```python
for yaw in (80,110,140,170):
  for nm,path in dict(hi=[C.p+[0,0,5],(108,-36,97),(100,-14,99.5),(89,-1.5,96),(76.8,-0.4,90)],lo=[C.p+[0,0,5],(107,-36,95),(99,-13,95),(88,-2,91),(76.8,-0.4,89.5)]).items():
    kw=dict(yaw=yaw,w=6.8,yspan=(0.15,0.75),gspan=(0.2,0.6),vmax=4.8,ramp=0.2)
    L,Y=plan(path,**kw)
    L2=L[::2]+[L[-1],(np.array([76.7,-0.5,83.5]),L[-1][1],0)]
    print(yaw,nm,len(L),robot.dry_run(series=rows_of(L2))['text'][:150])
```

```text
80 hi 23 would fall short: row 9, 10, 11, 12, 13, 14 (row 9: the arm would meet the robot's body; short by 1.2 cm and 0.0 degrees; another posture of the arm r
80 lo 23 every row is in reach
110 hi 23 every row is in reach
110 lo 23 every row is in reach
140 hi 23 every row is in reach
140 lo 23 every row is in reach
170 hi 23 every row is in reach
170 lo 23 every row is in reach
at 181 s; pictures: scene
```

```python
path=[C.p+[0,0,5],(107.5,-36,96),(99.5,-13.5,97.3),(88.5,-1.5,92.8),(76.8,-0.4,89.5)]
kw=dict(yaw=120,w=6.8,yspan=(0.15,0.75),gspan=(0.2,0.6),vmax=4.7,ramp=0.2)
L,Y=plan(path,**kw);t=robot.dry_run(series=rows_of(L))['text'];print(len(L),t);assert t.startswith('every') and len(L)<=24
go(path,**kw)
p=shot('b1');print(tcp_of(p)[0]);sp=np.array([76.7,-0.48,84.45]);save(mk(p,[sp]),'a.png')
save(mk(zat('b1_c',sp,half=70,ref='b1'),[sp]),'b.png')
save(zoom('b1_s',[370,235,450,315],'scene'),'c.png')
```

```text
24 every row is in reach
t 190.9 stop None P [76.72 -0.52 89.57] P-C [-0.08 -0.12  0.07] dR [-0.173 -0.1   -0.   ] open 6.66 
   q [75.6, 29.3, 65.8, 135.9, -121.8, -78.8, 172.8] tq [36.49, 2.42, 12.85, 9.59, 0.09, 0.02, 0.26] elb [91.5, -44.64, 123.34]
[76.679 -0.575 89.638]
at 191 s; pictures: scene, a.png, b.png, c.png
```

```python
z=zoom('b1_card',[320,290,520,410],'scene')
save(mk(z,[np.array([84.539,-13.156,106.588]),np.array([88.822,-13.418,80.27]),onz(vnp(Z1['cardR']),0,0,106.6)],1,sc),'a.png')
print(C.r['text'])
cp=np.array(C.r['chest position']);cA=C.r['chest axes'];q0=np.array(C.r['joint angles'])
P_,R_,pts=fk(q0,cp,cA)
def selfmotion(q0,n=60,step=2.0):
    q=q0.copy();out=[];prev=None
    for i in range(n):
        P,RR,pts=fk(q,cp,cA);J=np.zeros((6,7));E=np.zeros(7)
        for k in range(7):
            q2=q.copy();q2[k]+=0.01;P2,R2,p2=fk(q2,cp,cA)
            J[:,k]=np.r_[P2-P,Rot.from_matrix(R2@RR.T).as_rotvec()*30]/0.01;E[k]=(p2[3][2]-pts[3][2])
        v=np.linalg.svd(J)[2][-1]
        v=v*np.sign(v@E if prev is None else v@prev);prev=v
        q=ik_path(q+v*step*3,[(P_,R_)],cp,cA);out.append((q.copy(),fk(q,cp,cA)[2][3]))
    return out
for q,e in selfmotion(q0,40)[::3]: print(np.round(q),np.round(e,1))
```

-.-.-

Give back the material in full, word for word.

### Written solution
```python
for yaw in (80,110,140,170):
  for nm,path in dict(hi=[C.p+[0,0,5],(108,-36,97),(100,-14,99.5),(89,-1.5,96),(76.8,-0.4,90)],lo=[C.p+[0,0,5],(107,-36,95),(99,-13,95),(88,-2,91),(76.8,-0.4,89.5)]).items():
    kw=dict(yaw=yaw,w=6.8,yspan=(0.15,0.75),gspan=(0.2,0.6),vmax=4.8,ramp=0.2)
    L,Y=plan(path,**kw)
    L2=L[::2]+[L[-1],(np.array([76.7,-0.5,83.5]),L[-1][1],0)]
    print(yaw,nm,len(L),robot.dry_run(series=rows_of(L2))['text'][:150])
```

```text
80 hi 23 would fall short: row 9, 10, 11, 12, 13, 14 (row 9: the arm would meet the robot's body; short by 1.2 cm and 0.0 degrees; another posture of the arm r
80 lo 23 every row is in reach
110 hi 23 every row is in reach
110 lo 23 every row is in reach
140 hi 23 every row is in reach
140 lo 23 every row is in reach
170 hi 23 every row is in reach
170 lo 23 every row is in reach
at 181 s; pictures: scene
```

```python
path=[C.p+[0,0,5],(107.5,-36,96),(99.5,-13.5,97.3),(88.5,-1.5,92.8),(76.8,-0.4,89.5)]
kw=dict(yaw=120,w=6.8,yspan=(0.15,0.75),gspan=(0.2,0.6),vmax=4.7,ramp=0.2)
L,Y=plan(path,**kw);t=robot.dry_run(series=rows_of(L))['text'];print(len(L),t);assert t.startswith('every') and len(L)<=24
go(path,**kw)
p=shot('b1');print(tcp_of(p)[0]);sp=np.array([76.7,-0.48,84.45]);save(mk(p,[sp]),'a.png')
save(mk(zat('b1_c',sp,half=70,ref='b1'),[sp]),'b.png')
save(zoom('b1_s',[370,235,450,315],'scene'),'c.png')
```

```text
24 every row is in reach
t 190.9 stop None P [76.72 -0.52 89.57] P-C [-0.08 -0.12  0.07] dR [-0.173 -0.1   -0.   ] open 6.66 
   q [75.6, 29.3, 65.8, 135.9, -121.8, -78.8, 172.8] tq [36.49, 2.42, 12.85, 9.59, 0.09, 0.02, 0.26] elb [91.5, -44.64, 123.34]
[76.679 -0.575 89.638]
at 191 s; pictures: scene, a.png, b.png, c.png
```

```python
z=zoom('b1_card',[320,290,520,410],'scene')
save(mk(z,[np.array([84.539,-13.156,106.588]),np.array([88.822,-13.418,80.27]),onz(vnp(Z1['cardR']),0,0,106.6)],1,sc),'a.png')
print(C.r['text'])
cp=np.array(C.r['chest position']);cA=C.r['chest axes'];q0=np.array(C.r['joint angles'])
P_,R_,pts=fk(q0,cp,cA)
def selfmotion(q0,n=60,step=2.0):
    q=q0.copy();out=[];prev=None
    for i in range(n):
        P,RR,pts=fk(q,cp,cA);J=np.zeros((6,7));E=np.zeros(7)
        for k in range(7):
            q2=q.copy();q2[k]+=0.01;P2,R2,p2=fk(q2,cp,cA)
            J[:,k]=np.r_[P2-P,Rot.from_matrix(R2@RR.T).as_rotvec()*30]/0.01;E[k]=(p2[3][2]-pts[3][2])
        v=np.linalg.svd(J)[2][-1]
        v=v*np.sign(v@E if prev is None else v@prev);prev=v
        q=ik_path(q+v*step*3,[(P_,R_)],cp,cA);out.append((q.copy(),fk(q,cp,cA)[2][3]))
    return out
for q,e in selfmotion(q0,40)[::3]: print(np.round(q),np.round(e,1))
```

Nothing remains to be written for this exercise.